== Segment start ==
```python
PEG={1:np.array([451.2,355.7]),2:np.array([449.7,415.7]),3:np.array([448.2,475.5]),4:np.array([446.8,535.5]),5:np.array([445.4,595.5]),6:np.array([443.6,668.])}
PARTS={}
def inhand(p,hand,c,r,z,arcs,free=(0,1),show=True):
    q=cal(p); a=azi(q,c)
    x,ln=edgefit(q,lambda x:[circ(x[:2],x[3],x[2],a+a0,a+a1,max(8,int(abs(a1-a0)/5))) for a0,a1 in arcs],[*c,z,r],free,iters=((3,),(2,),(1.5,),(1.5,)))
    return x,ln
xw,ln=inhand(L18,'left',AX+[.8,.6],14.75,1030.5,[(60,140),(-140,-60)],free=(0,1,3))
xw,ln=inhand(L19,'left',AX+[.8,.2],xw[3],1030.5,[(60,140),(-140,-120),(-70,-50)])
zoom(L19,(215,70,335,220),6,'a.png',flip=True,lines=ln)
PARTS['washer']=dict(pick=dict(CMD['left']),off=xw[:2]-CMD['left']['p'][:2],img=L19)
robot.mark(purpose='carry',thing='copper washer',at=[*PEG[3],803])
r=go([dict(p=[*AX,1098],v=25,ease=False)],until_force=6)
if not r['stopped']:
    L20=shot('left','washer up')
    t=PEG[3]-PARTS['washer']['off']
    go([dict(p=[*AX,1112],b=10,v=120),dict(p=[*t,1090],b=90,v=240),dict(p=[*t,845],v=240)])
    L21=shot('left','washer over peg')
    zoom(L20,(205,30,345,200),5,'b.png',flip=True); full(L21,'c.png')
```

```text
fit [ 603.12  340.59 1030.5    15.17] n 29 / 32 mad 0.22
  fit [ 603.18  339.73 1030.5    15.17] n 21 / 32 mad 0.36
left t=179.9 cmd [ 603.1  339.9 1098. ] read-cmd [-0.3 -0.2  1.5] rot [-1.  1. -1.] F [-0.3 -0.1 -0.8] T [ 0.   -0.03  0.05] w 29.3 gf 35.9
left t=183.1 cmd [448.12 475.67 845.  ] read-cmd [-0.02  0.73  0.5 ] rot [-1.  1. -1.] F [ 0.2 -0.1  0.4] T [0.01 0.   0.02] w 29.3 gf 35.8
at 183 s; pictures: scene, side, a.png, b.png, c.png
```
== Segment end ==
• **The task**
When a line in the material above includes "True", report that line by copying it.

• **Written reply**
def inhand(p,hand,c,r,z,arcs,free=(0,1),show=True):
zoom(L19,(215,70,335,220),6,'a.png',flip=True,lines=ln)
    zoom(L20,(205,30,345,200),5,'b.png',flip=True); full(L21,'c.png')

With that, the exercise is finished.